Cependant, dans cette lettre au prince Bibesco, malgré l’« impossible » de l’explication de ce qu’il a fait, il va tout de même aller assez loin, plus qu’à l’habitude pour lui qui, rarement dans les milliers de lettres qu’il écrit depuis son lit (on en connaît 5 000, il y en aurait 20 000), dit quoi que ce soit de son travail d’écriture; on sent qu’il prend pour acquis la loyauté de cet ami avec lequel il ne joue plus le jeu sociétal du snobisme. Lisons ce que ça donne : « L’ouvrage est un roman ; si la liberté de ton l’apparente semble-t-il à des Mémoires, en réalité une composition très stricte (mais à ordre trop complexe pour être d’abord perceptible) le différencie au contraire extrêmement des Mémoires : il n’y a dedans de contingent que ce qui est nécessaire pour exprimer la part du contingent dans la vie. Et par conséquent dans le livre, ce n’est plus contingent. Si personnelles qu’aient pu être mes impressions, je ne les considère que comme la manière d’entrer plus avant dans la connaissance de l’objet. (…) Mon impression approfondie, éclaircie, possédée, je la cache à côté de quinze autres sous un style uni où j’ai foi qu’un jour des yeux pénétrants la découvriront. Et d’heures exaltées il ne reste qu’une phrase, parfois qu’une épithète, et calmes ».

L’essence d’une œuvre

Souvent Proust, après la parution en novembre 1913 du premier tome de la Recherche, aura à se défendre d’avoir écrit des Mémoires, d’avoir décrit son monde, celui des salons de l’aristocratie et de la bourgeoisie, d’avoir capté des types ici et là dans son entourage, alors que l’entreprise de la Recherche, c’est tellement plus que cela. En fait, c’est une œuvre qui met en scène bien plus des états et des mouvements que des hommes et des femmes, états et mouvements complexes et subtils dont il réussit, dans sa quête anxieuse, à décrire les infimes diaprures grâce à la métaphore qui nous soustrait aux contingences du temps.

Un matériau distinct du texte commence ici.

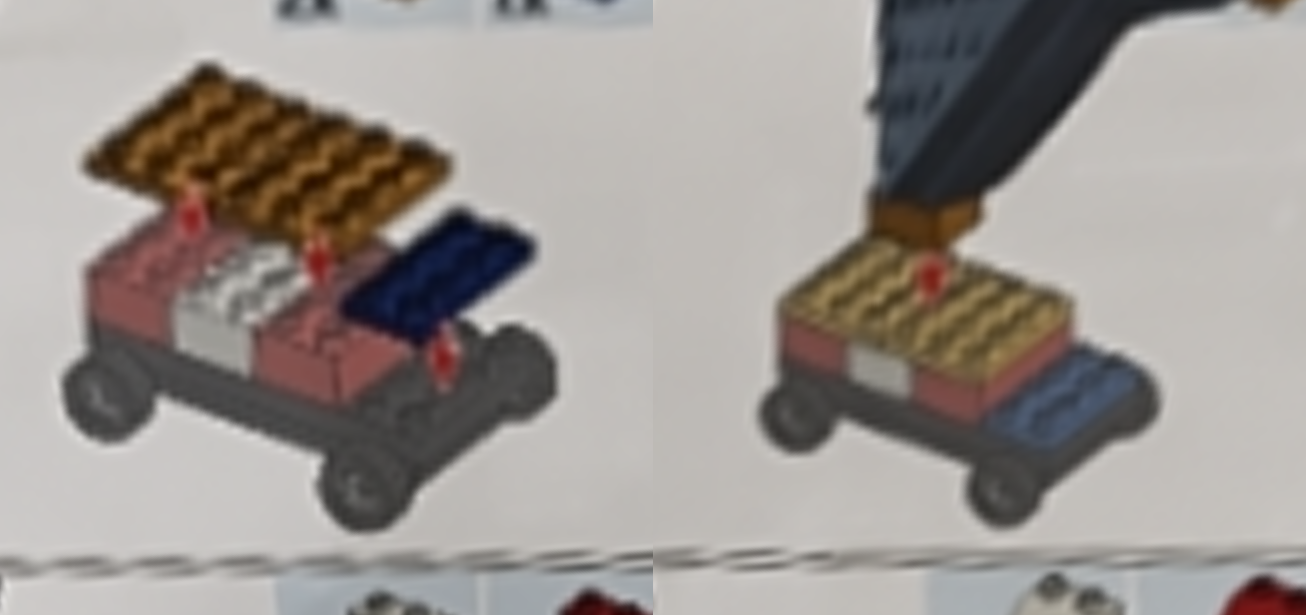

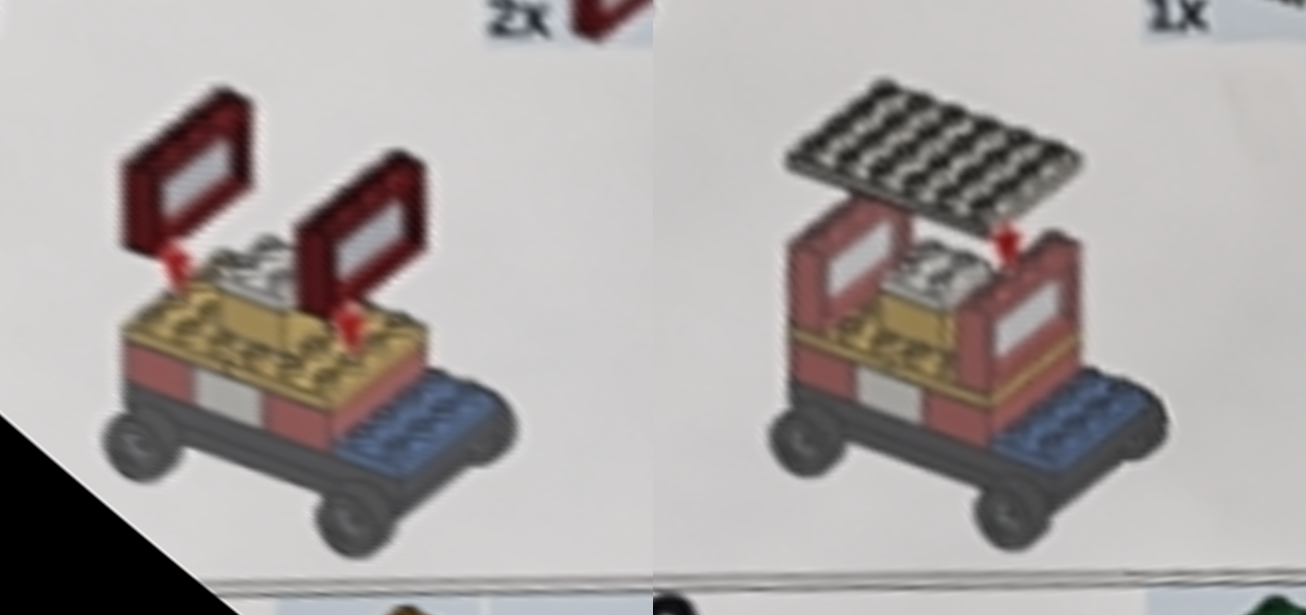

À Robert Dreyfus, il se plaint, en décembre 1913, d’un critique du Figaro qui lui a fait un papier « injuste » en disant qu’il notait tout, comme s’il n’était qu’un observateur. « Non, je ne note rien. C’est lui qui note. Pas une seule fois un de mes personnages ne ferme une fenêtre, ne se lave les mains, ne passe un pardessus, ne dit une formule de présentation. S’il y avait même quelque chose de nouveau dans ce livre, ce serait cela ».

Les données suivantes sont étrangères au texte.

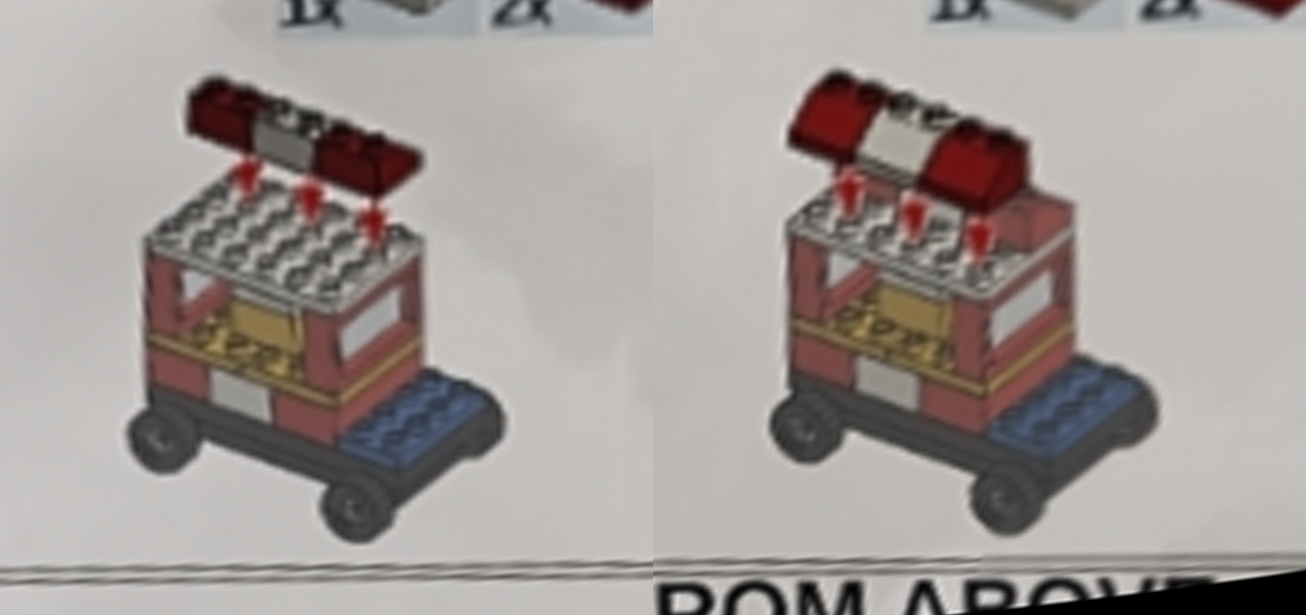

En mars 1914, il écrira la même chose à Gide dans une lettre postérieure à celle où ce dernier s’excusa d’avoir refusé le manuscrit : « Moi je ne peux pas, peut-être par fatigue, ou paresse, ou ennui, relater, quand j’écris quelque chose qui ne m’a pas produit une impression d’enchantement poétique, ou bien où je n’ai pas cru saisir une vérité générale. Mes personnages n’enlèvent jamais leur cravate ».

Une affaire envoûtante

Lire cette correspondance est affaire envoûtante mais je doute qu’il soit possible, à moins d’être un spécialiste de premier rang, de traverser l’entièreté des vingt et un tomes que publia Philip Kolb de 1970 à 1992. On en deviendrait neurasthénique tant Proust fait preuve, comme il l’avoue à Lucien Daudet, « de machiavélisme psychologique ». C’est pourquoi ce digest proposant 627 lettres parmi les milliers qu’il écrivit (avec un appareil de notes minutieux) est l’occasion pour l’amateur de se faire une bonne idée du Proust épistolier. Françoise Leriche, maître de conférences à l’université de Grenoble, a effectué cet équilibré choix.

J’ai pigé, pour lancer cette chronique, des lettres où Proust s’exprime sur son travail littéraire; j’aurais pu aussi bien faire un autre choix car la correspondance donne à lire au moins quatre choses. Il y a les lettres où l’on trouve des indications sociologiques objectives sur la fortune et le train de vie de Proust, la domesticité, les milieux fréquentés, les vacances, les amis et les idées politiques (Marcel, mi-juif par sa mère, était un ardent dreyfusard).

Puis celles où il joue sa comédie humaine. La publication par ordre chronologique permet de suivre l’extraordinaire jeu épistolaire de Proust qui, comme l’écrit Leriche en présentation, « loin d’utiliser la lettre comme un moyen de confidence, d’expression sincère de sa pensée, n’a cessé de s’en servir de manière tactique, défensive ou offensive, pour se dérober à l’emprise d’autrui ou le manipuler ». Ces lettres vont de la louange, dont il abuse, à la manie de minimiser son
talent qui n’a d’égale que celle d’exagérer son état de santé, d’en jouer pour écarter ou attirer son monde.

En état de roman

À travers ces contorsions, pitreries, flagorneries, peu à peu l’on trouve un écrivain qui se cherche, comme en dialogue avec lui-même, dont l’esthétique se forme à travers les oeuvres des autres. Car il lit beaucoup. Il cite beaucoup. On a alors le Proust dont les goûts se confirment dans ces lettres qui apparaissent comme autant de morceaux de critique artistique. Enfin, dans de nombreuses lettres on le voit en train de se positionner dans le champ littéraire de son époque.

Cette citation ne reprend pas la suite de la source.